Los dos caballeros guiaron cuidadosamente los corceles para que descendieran por la ladera cubierta de nieve.

—¿Entonces hacía tanto frío como ahora? —inquirió Delmar.

—Todavía más —declaró Griesmeyer con aire bravucón.

Delmar rio entre dientes. Griesmeyer detuvo el caballo y miró en todas direcciones para orientarse.

—¿Es éste?

Griesmeyer tardó un momento en responder.

—Sí, lo es.

Delmar desmontó, le dio unas palmaditas a su caballo y cubrió a pie los últimos pasos que lo separaban del comienzo de la playa. Miró a lo largo de ella. Era más pequeña de lo que él había pensado que sería. Una franja tan pequeña y, sin embargo, veinte años antes, en aquel preciso lugar, doscientos hombres de Nordland habían perdido la vida. Doscientos hombres de Nordland y un caballero de la Reiksguard.

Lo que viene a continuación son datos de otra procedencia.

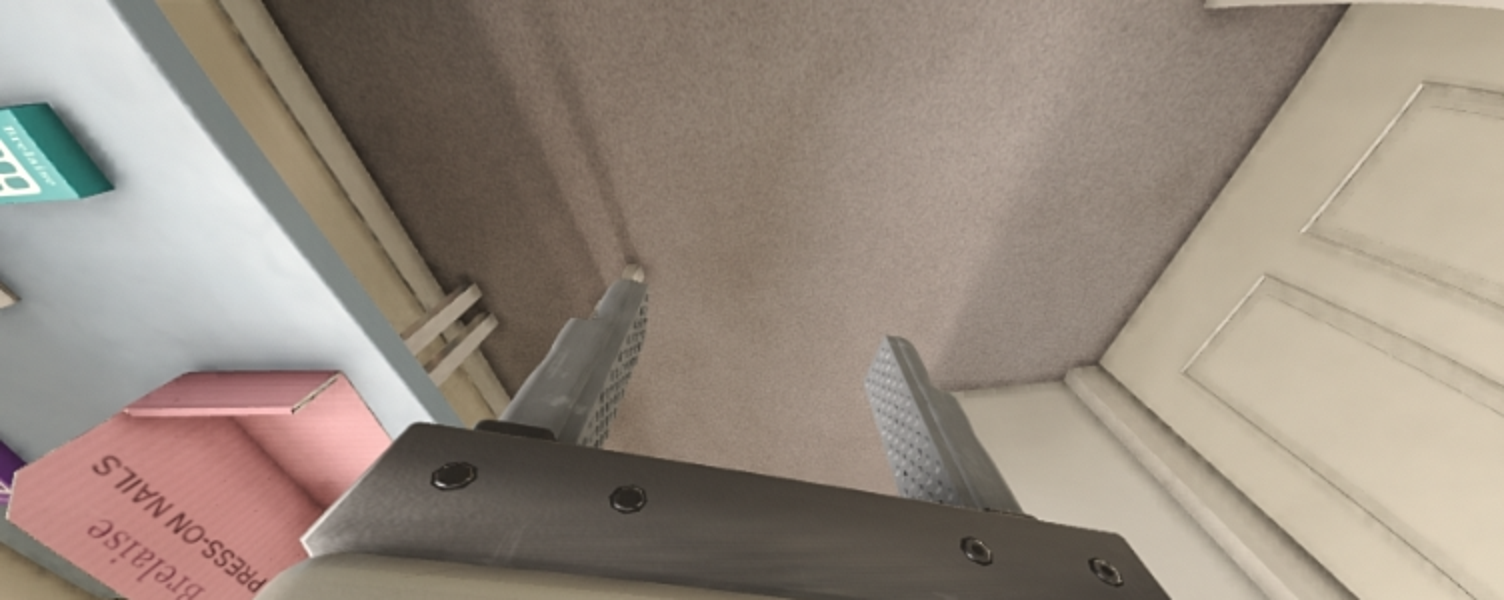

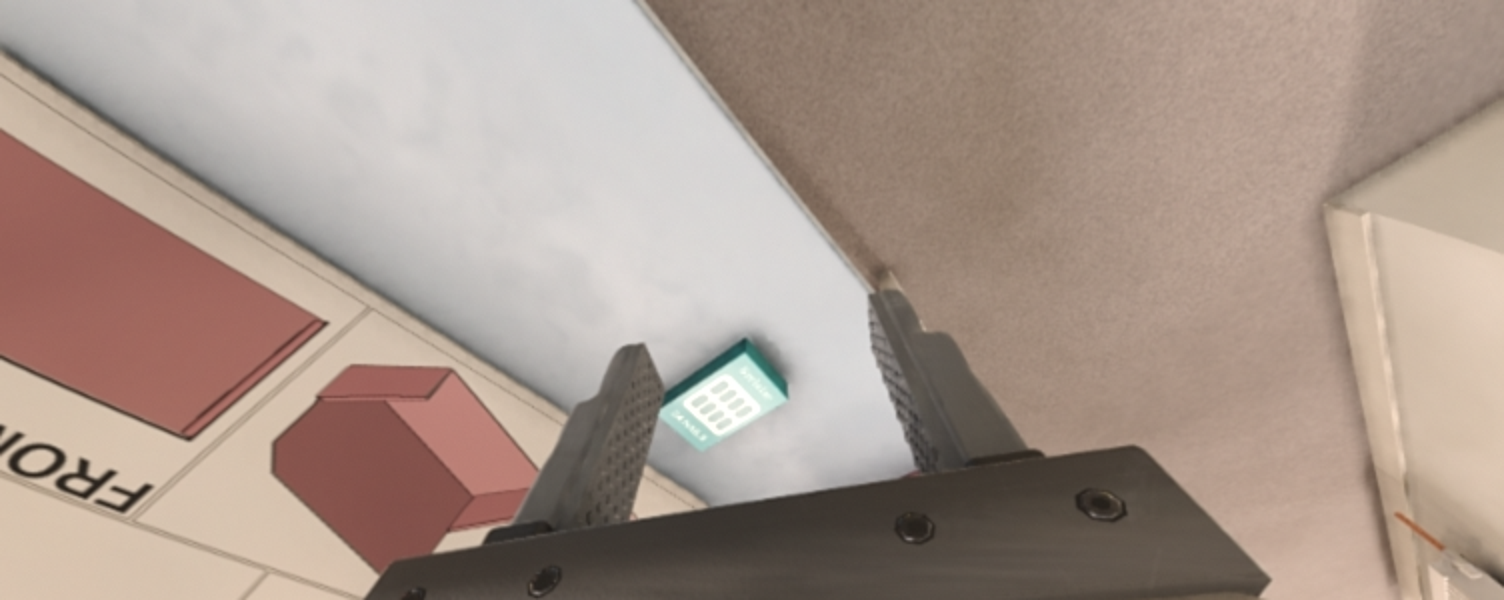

—¿Queda algo? —Tal vez había sido un deseo necio, pero había pensado, había deseado, que tal vez quedara algo; algo que señalara el acontecimiento que había tenido lugar allí.

—Tal vez, debajo de la nieve. —Griesmeyer sabía qué deseaba Delmar—. Pero aquí no queda nada de él, Delmar. Todo lo que queda de mi hermano está dentro de ti.

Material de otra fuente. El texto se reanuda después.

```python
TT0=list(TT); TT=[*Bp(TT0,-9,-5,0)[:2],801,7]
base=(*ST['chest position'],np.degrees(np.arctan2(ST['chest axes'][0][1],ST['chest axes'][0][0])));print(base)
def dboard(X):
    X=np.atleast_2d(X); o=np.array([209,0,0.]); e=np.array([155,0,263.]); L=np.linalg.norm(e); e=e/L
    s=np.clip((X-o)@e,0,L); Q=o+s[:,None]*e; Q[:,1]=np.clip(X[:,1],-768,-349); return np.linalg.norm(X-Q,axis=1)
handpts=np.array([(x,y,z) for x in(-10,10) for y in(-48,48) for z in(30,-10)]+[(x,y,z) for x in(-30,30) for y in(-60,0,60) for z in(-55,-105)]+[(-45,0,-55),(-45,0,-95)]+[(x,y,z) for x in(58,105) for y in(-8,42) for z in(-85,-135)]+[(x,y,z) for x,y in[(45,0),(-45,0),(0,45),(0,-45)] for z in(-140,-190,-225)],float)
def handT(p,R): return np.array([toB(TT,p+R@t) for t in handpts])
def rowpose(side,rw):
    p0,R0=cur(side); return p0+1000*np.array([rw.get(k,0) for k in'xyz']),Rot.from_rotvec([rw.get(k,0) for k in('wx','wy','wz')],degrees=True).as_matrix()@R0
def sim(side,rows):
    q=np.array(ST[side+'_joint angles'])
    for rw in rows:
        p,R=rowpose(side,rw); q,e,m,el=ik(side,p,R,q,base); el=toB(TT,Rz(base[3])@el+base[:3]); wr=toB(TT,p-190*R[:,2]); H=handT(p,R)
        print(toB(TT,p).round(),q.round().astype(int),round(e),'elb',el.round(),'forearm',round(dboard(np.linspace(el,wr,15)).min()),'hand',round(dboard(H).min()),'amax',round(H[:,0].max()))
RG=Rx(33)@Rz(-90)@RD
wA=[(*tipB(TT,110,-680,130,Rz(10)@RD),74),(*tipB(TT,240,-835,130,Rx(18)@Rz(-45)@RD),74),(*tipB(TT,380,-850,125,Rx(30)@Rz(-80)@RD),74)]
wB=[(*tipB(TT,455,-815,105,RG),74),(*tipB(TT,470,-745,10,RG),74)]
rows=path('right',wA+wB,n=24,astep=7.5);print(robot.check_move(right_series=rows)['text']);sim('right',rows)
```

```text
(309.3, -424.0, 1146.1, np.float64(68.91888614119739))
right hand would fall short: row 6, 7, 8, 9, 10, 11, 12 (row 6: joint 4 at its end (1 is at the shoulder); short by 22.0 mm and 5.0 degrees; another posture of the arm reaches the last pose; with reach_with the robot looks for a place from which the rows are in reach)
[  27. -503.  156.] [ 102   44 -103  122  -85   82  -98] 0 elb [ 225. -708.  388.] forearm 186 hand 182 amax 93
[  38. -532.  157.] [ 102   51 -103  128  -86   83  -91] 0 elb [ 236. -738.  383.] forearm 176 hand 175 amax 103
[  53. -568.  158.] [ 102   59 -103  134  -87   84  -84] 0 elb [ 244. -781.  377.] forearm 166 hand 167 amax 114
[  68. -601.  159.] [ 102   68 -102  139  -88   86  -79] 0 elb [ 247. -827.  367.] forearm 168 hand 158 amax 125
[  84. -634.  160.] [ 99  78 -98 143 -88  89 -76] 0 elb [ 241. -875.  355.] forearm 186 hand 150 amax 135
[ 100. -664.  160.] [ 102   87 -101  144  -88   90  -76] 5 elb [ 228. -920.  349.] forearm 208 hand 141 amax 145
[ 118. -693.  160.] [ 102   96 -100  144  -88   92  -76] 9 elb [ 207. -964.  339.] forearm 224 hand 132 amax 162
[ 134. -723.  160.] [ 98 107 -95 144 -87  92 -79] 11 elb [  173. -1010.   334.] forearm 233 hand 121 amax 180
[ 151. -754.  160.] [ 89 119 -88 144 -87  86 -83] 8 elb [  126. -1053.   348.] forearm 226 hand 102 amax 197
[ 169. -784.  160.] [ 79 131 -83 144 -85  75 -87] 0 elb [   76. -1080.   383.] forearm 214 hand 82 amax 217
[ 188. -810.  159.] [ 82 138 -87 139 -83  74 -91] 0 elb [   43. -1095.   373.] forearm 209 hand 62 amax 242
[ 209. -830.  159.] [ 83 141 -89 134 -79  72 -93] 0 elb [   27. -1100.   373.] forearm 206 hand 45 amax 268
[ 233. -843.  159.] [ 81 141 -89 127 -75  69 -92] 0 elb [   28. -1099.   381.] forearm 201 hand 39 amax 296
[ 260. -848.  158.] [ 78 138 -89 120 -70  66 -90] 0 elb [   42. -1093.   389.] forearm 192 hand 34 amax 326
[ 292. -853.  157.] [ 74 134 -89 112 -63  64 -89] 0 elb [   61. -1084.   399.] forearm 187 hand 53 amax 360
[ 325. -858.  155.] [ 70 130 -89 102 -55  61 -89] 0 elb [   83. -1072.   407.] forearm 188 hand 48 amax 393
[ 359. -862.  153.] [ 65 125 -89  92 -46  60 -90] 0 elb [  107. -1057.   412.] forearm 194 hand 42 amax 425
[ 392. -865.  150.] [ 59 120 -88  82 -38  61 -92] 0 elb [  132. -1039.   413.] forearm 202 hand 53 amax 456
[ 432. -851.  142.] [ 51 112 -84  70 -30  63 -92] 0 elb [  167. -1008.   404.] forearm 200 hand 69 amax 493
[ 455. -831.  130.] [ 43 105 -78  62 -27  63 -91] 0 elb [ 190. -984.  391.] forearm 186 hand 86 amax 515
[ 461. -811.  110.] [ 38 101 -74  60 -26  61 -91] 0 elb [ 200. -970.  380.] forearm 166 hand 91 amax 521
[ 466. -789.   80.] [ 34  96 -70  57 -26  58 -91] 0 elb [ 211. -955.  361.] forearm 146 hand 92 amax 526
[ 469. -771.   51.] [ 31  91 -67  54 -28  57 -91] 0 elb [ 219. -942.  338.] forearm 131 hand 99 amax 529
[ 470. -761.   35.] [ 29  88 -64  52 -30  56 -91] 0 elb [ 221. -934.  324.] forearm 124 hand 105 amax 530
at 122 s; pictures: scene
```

Delmar asintió con la cabeza, y miró hacia el fondo del interminable gris del mar de las Garras. Había querido ver aquel lugar, mirar el mismo horizonte que había contemplado su padre cuando le llegó el fin. Pero Griesmeyer tenía razón. En aquella fea costa no había nada de su padre.

—Vamos, Delmar.

* * *

Los dos caballeros coronaron la última colina. Formado ante ellos se encontraba el ejército de Nordland. Los canosos regimientos de alabarderos y lanceros se habían cubierto los uniformes de color azul y amarillo con gruesos abrigos que los protegían del frío, y, esta vez los caballeros de la Reiksguard habían cambiado las capas escarlata por pieles. Delmar se separó de Griesmeyer y regresó con sus hermanos. Se llevó el guantelete a la visera para saludar el estandarte del escuadrón.

—¿Habéis cumplido con vuestro cometido? —El corpulento caballero llevaba el estandarte con comodidad.

—Sí.

—En ese caso, reuníos con el escuadrón, hermano Reinhardt.

—De inmediato, hermano Gausser. —Delmar sonrió.

Dirigió el corcel hacia el extremo más alejado de la línea de caballeros. Por el camino saludó a Bohdan y Alptraum, y la sonrisa del de Averland arrugó la cicatriz que le bajaba por la mejilla. Delmar hizo que el caballo girara y entró en la formación. El caballero que estaba a su lado se levantó la visera.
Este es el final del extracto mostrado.